Opinion
Appeal from the Eighth District.
Plaintiff sued for three hundred and twenty-six dollars and thirty-three cents, for work and labor done during about six months. Defendants denied any indebtedness, set up a special contract by which plaintiff agreed to work for them a year at fifty-five dollars per month and board, payable, one-half at the end of six months, the other half at the end of the year, and averred that plaintiff, without cause, quit their employment a little before the end of six months.
Defendants claimed damage in the sum of four hundred dollars.
The proof sustained the contract set up by defendants, and also tended to show that they promised " to settle" with plaintiff on his demand for compensation after he quit work.
The jury found for plaintiff. Defendants appeal.
COUNSEL:
1. The rule is well settled, that where one agrees to work for a certain period, at a stipulated price, or to perform certain services for such an amount, he cannot break off at his own pleasure and maintain an action for the work as far as he has gone. (Hutchinson v. Wetmore , 2 Cal. 210; Chit. on Con. 501, Note 1; Jennings v. Camp, 12 John. 165; Faxon v. Mansfield , 2 Mass. 147.) And this rule depends upon another, equally well settled, and applicable to this case, viz:
2. That such contracts are entire, and neither divisible nor apportionable, except by express provision in the contract. The parties agree upon a specified time, at a fixed sum or rate; the casus foederis does not therefore arise until the end of the time limited for the performance. (Davis v. Maxwell, 12 Metc. 286; Clark v. Baker , 5 Id. 452; Thorpe v. White, 13 John. 53; Par. on Con. Vol. 2, pp. 33, 34; Reab v. Moor, 19 John. 337.)

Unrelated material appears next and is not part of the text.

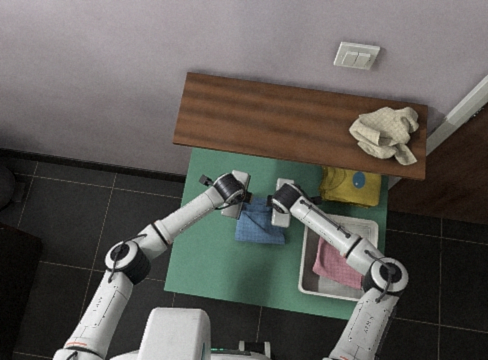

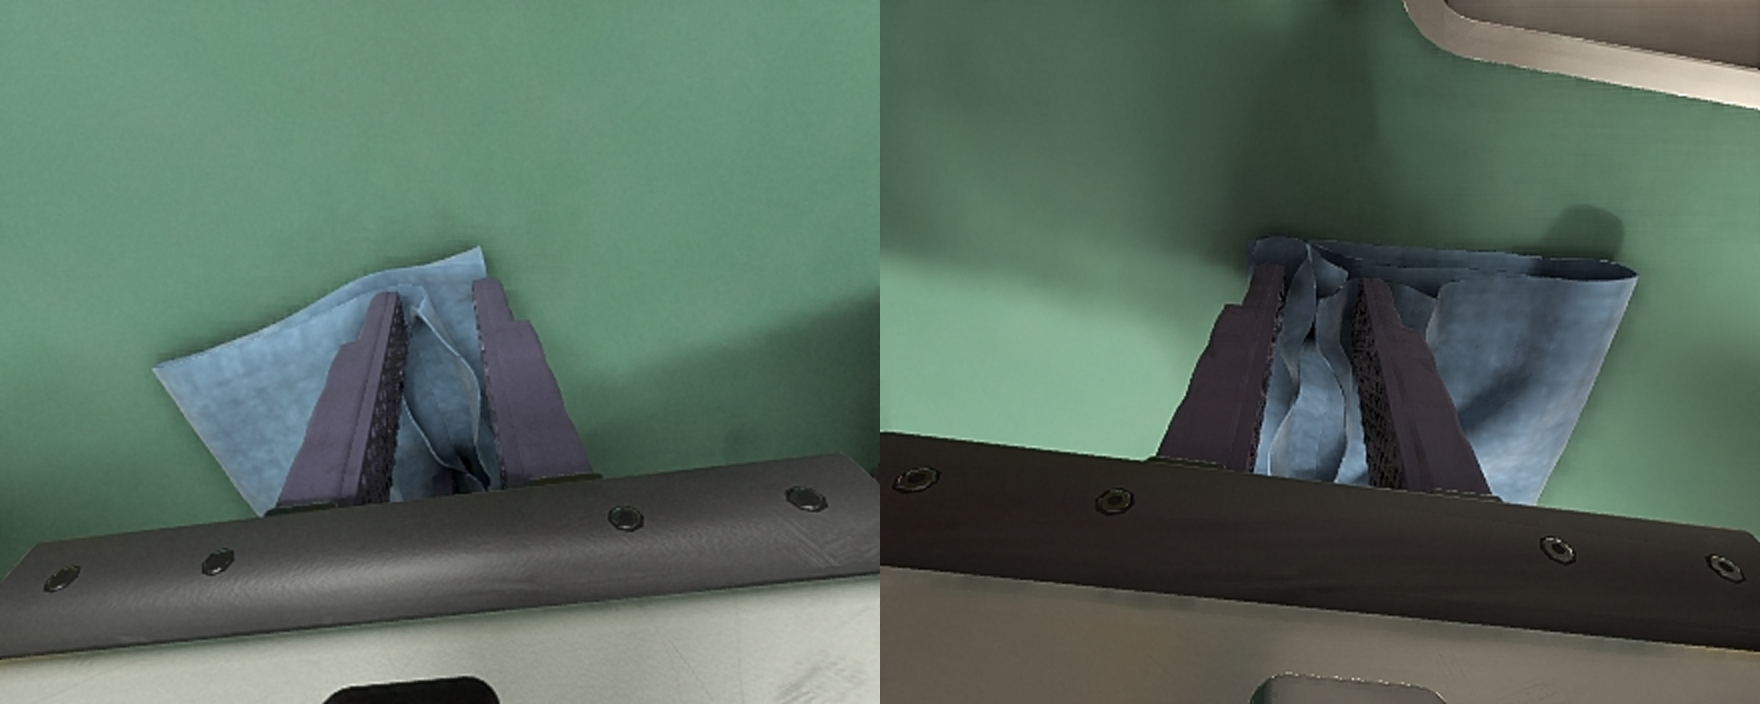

H. W. Haven, for Appellants.
S. W. Sanderson, for Respondent.
JUDGES: Baldwin, J. delivered the opinion of the Court. Cope, J. concurring.
OPINION
BALDWIN, Judge
In this case the only question made was as to the right of the plaintiff to recover for partial services rendered under an entire contract for a year.
The plaintiff quit the employment of the defendant before the expiration of the period. In which case it requires but slight evidence of assent or agreement to apportion the contract, and allow the plaintiff to recover for the period of services, or for the work and labor actually done.
Two juries passed upon the case, and both found for the plaintiff. We cannot disturb the verdict in such cases if it has any evidence to sustain it. The proof in this case was not very strong; but there was some proof of a promise to settle with the plaintiff, and we do not feel disposed, under the circumstances, to disturb a verdict which appears to do justice between the parties.
Judgment affirmed.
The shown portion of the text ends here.